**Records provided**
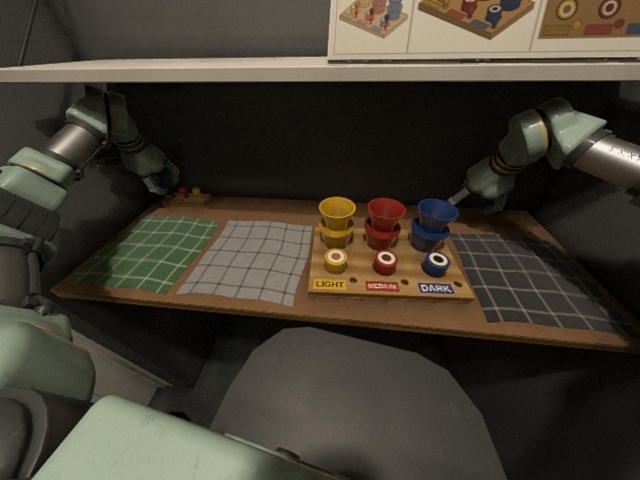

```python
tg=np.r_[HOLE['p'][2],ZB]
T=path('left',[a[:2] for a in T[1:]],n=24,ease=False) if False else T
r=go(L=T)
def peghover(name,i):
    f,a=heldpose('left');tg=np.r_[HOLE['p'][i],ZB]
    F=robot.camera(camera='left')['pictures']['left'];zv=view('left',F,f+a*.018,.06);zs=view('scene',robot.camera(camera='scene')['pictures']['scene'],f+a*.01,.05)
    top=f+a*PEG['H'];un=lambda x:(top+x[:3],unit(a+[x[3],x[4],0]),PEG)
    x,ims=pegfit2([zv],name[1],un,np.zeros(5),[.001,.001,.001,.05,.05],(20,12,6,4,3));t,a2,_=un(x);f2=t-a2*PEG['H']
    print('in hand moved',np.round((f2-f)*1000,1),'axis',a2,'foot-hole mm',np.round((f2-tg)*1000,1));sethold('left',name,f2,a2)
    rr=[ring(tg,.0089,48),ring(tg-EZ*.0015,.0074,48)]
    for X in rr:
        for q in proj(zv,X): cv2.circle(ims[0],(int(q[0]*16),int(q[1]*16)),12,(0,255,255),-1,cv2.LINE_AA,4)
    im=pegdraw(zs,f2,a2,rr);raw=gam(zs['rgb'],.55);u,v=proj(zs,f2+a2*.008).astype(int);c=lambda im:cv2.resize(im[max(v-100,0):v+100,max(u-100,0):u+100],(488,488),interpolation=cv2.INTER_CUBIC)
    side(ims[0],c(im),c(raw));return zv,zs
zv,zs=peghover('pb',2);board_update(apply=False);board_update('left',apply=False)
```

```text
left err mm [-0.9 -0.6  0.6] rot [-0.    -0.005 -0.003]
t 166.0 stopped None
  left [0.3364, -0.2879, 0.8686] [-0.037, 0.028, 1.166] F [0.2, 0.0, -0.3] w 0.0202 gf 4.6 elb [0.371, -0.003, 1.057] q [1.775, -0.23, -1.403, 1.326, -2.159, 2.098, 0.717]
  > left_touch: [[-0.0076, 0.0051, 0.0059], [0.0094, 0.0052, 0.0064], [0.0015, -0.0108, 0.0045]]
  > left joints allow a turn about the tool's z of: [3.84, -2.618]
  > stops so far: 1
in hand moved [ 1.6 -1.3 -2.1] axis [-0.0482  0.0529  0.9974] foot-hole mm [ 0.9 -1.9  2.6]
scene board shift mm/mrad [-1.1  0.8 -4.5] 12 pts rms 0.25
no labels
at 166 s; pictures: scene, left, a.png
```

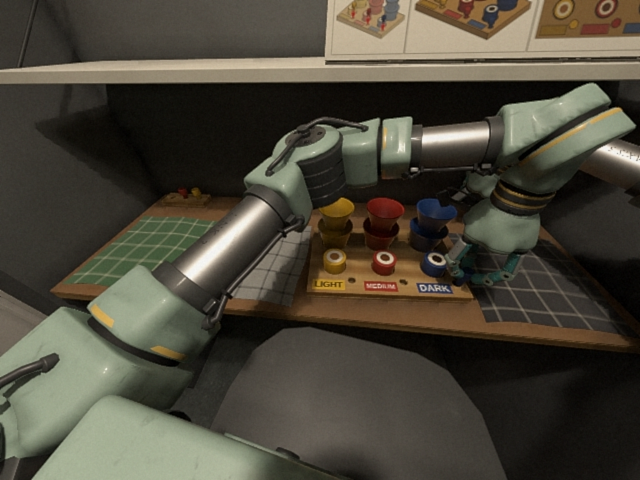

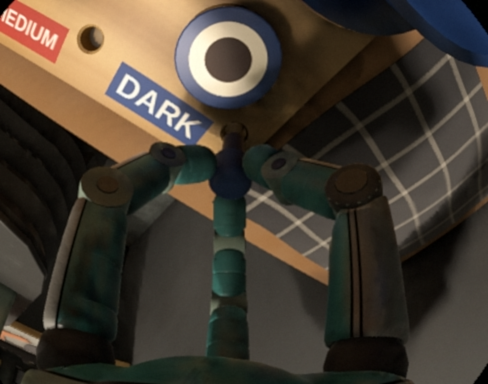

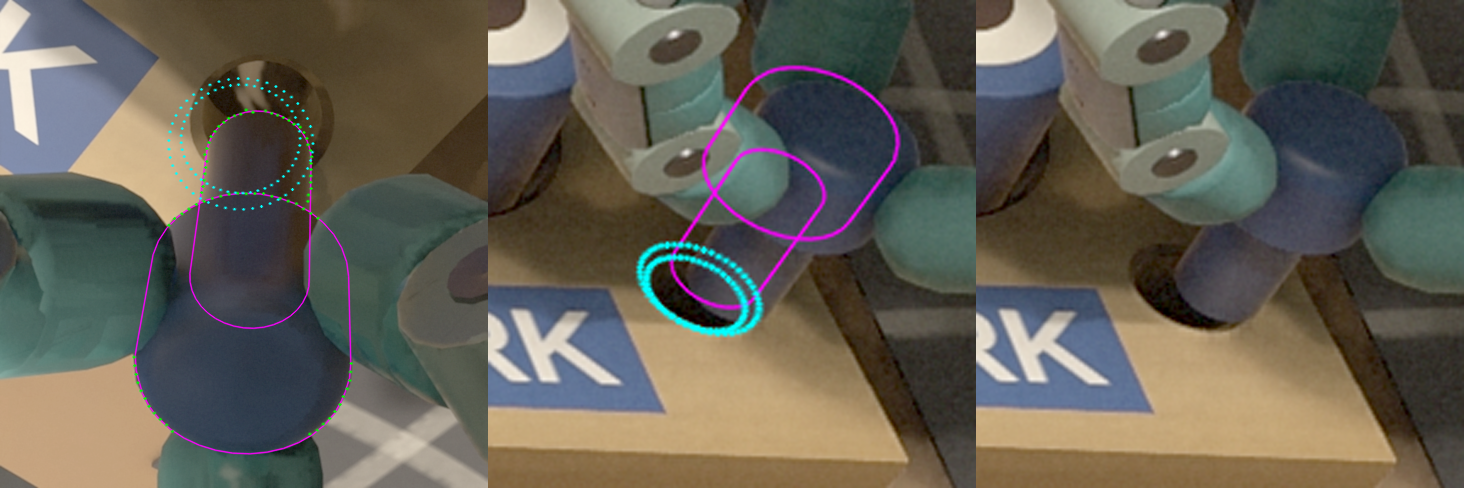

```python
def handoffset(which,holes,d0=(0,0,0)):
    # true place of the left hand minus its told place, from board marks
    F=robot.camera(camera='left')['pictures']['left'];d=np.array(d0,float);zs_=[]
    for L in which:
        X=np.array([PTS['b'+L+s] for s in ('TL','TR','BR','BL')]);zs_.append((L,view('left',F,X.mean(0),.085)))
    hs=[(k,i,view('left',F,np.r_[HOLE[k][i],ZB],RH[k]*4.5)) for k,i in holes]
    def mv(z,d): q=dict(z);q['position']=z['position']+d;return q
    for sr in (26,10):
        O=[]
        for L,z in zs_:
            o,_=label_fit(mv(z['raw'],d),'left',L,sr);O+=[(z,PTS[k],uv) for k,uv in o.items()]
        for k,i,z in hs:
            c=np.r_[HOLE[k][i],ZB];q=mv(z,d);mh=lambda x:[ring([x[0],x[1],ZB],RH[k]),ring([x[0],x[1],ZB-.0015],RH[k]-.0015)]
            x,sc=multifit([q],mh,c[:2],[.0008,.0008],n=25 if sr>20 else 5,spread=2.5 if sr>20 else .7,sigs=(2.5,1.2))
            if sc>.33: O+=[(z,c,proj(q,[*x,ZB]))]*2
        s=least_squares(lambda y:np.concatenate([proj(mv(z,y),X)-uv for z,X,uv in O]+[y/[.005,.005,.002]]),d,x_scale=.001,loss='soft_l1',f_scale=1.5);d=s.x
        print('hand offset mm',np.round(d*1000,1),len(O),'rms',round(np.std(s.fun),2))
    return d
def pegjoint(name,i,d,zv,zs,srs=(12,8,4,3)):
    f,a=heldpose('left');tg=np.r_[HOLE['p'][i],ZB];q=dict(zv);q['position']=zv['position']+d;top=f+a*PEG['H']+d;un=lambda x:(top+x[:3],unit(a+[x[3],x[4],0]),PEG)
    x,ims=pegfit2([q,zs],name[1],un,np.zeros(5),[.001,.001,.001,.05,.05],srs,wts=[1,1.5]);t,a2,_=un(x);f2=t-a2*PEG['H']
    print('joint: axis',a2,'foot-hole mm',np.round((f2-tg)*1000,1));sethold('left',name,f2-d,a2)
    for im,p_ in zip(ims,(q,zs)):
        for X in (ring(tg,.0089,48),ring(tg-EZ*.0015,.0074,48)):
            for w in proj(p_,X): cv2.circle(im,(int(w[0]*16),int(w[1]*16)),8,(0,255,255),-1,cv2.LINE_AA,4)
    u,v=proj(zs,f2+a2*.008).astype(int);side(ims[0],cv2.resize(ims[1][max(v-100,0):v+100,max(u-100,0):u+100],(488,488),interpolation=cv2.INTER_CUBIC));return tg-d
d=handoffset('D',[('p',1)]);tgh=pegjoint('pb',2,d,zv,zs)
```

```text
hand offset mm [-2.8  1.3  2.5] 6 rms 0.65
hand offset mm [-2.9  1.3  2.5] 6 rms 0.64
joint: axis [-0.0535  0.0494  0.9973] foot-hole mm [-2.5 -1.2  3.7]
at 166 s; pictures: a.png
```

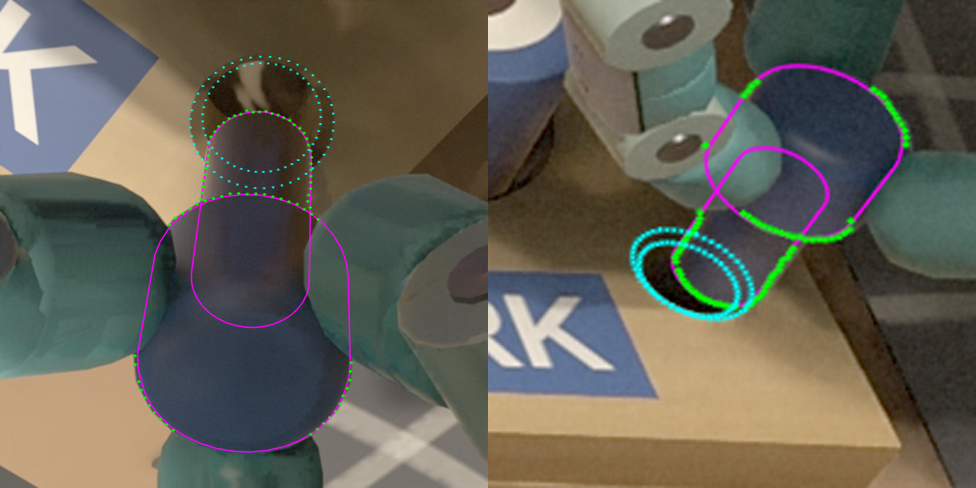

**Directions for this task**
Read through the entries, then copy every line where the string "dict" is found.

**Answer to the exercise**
    def mv(z,d): q=dict(z);q['position']=z['position']+d;return q
    f,a=heldpose('left');tg=np.r_[HOLE['p'][i],ZB];q=dict(zv);q['position']=zv['position']+d;top=f+a*PEG['H']+d;un=lambda x:(top+x[:3],unit(a+[x[3],x[4],0]),PEG)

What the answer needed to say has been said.